LG: And it fits in the mood of Ann Arbor, the entertainment we get, and the music made at the bar every week, is the pulse of Ann Arbor. I'm convinced, since the festivals, the free concerts, everything that's been done in this spirit, the spirit we're doing this with is the spirit of just doing the best in every possible way. You encounter a lot of-problems, and it takes a while to overcome most problems. We're going to get a suggestion box too. We want people to tell us what they want to hear in the way of music, because John and I have been booking mostly on our own taste, our own ideas, with our friends. And we want to open that up to our audience. We want to know what they want to eat, we want to know what they think of everything and how they think they can help it too.

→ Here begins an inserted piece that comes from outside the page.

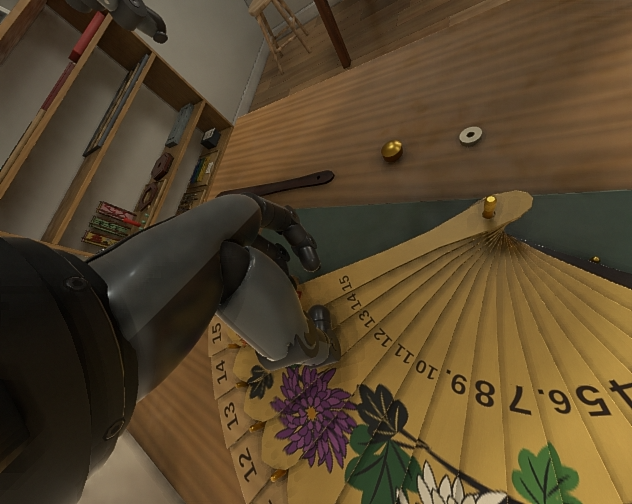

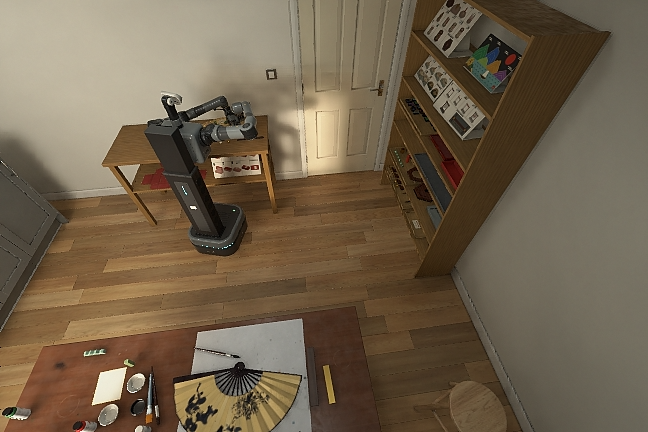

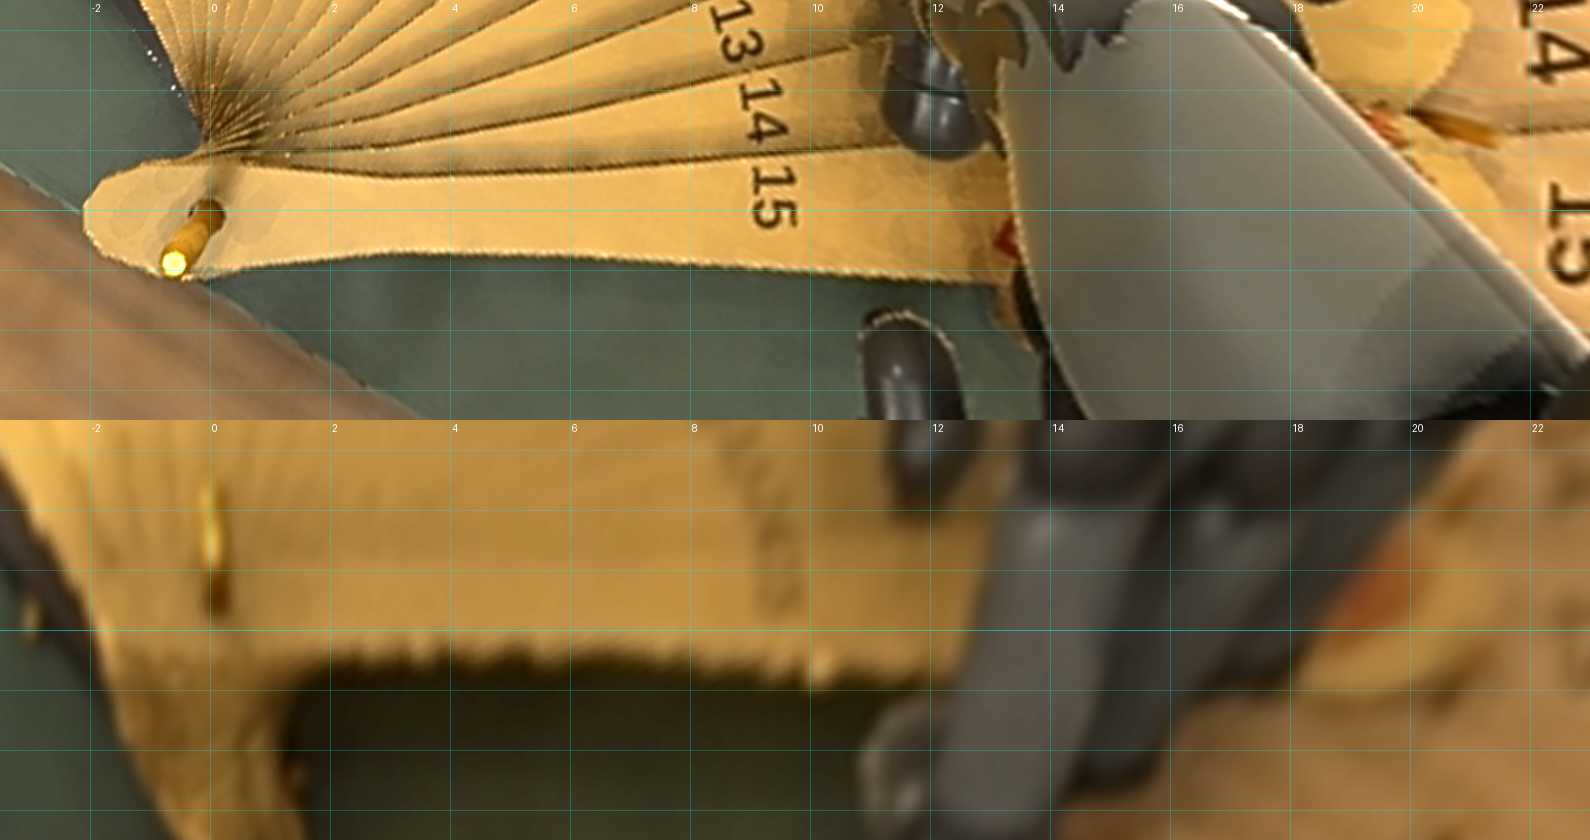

SUN: So the club will be there to serve the music. the musicians, and the people who come to hear it.
 

LG: Everybody. JP:

We should tell people who King Pleasure is. People have told us that King Pleasure sounds like an expensive massage parlor, like the most expensive burger place. It's a jazz club. King Pleasure is this guy, whose real name is Clarence Beekes who is a famous jazz singer in the 50's who unfortunately only put out three or four record albums, but who's been a great influence on people like the Pointer Sisters, who are very popular now. Their style is pretty much a lift from Lambert, Hendricks, and Ross. Dave Lambert and John Hendricks used to sing with King Pleasure and King Pleasure created the style of music which was based on taking improvisational solos by jazz musicians and writing vocals to these solos and singing them.

LG: Bob Rudnick said it sounded hedonistic.
 

JP: It's all those thingsbut in the end it's the music.

LG: We're all a bunch of hedonists anyway. We're looking for a hot time.
 

JP: If people want to be hedonistic, we have bottles of wine available in our basement.